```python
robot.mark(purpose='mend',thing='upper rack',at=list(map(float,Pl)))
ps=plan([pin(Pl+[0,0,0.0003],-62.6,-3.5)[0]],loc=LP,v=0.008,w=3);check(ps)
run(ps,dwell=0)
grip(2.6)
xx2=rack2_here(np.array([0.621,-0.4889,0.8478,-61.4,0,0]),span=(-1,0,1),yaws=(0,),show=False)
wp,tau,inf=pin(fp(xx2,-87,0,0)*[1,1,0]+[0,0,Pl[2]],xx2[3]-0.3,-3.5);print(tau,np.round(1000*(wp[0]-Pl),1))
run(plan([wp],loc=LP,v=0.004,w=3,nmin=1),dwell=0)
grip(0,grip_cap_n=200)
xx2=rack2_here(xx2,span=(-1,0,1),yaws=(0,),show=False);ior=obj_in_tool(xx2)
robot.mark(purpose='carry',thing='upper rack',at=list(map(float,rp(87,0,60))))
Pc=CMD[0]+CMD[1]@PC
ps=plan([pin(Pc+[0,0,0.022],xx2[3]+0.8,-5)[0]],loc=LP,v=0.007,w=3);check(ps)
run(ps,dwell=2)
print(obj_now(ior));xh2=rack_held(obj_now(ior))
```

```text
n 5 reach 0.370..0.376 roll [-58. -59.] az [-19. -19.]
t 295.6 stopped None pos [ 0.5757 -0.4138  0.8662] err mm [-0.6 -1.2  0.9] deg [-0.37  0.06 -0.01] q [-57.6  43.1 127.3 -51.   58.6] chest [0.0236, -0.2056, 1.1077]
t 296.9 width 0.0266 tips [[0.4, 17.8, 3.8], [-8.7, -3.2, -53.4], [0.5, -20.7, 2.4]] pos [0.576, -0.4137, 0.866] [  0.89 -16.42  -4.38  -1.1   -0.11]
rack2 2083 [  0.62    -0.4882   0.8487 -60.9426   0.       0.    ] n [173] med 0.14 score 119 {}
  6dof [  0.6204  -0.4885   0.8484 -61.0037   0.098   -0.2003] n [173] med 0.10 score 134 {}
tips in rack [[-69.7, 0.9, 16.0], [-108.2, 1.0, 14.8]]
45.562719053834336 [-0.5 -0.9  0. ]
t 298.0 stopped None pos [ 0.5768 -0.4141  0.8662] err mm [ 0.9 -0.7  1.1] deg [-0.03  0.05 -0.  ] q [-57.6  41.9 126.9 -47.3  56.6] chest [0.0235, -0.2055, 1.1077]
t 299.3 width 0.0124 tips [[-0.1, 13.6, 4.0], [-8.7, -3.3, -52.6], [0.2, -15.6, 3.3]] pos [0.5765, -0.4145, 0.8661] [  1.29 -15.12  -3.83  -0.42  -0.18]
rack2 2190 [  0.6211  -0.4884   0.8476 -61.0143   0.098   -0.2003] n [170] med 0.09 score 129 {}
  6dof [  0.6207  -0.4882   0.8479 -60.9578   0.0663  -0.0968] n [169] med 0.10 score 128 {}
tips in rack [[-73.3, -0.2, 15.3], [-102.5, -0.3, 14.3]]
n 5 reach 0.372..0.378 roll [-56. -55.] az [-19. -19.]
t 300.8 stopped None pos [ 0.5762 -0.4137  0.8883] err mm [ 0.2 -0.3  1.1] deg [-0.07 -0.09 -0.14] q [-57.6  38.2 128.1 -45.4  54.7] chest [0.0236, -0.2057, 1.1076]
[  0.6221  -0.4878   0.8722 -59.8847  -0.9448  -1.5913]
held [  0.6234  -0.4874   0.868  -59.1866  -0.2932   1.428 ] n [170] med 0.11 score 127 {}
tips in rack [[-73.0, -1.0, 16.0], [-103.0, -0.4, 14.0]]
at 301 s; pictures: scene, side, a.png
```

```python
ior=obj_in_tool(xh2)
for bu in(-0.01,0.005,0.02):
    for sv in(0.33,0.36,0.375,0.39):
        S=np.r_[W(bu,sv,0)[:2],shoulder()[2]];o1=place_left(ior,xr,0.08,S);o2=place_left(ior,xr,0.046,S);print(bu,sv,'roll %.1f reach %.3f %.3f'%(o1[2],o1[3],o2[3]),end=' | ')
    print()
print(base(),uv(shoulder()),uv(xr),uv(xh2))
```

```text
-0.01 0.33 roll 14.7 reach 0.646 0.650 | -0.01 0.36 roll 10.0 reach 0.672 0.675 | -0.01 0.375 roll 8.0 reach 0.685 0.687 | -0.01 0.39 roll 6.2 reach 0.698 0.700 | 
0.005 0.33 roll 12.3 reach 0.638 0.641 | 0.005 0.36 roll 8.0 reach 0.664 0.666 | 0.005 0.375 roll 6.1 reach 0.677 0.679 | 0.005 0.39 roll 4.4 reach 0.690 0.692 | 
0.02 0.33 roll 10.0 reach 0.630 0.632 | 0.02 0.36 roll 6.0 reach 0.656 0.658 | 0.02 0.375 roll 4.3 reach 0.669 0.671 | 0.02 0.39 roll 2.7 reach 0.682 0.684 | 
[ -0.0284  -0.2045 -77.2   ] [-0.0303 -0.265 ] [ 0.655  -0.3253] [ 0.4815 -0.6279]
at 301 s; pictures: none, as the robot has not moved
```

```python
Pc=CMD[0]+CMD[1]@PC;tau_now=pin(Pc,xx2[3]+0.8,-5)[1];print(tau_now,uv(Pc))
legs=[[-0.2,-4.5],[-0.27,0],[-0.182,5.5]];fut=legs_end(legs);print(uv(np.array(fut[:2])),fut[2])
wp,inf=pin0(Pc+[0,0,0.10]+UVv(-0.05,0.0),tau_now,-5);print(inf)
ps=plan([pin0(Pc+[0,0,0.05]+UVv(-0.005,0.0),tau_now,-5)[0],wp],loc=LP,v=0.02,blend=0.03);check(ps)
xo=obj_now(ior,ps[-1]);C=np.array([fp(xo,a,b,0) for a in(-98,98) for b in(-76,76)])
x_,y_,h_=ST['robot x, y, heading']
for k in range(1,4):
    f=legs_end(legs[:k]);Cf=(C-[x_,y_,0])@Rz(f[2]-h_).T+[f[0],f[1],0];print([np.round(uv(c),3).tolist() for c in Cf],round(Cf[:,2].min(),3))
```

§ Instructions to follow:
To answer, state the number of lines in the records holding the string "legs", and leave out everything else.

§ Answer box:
2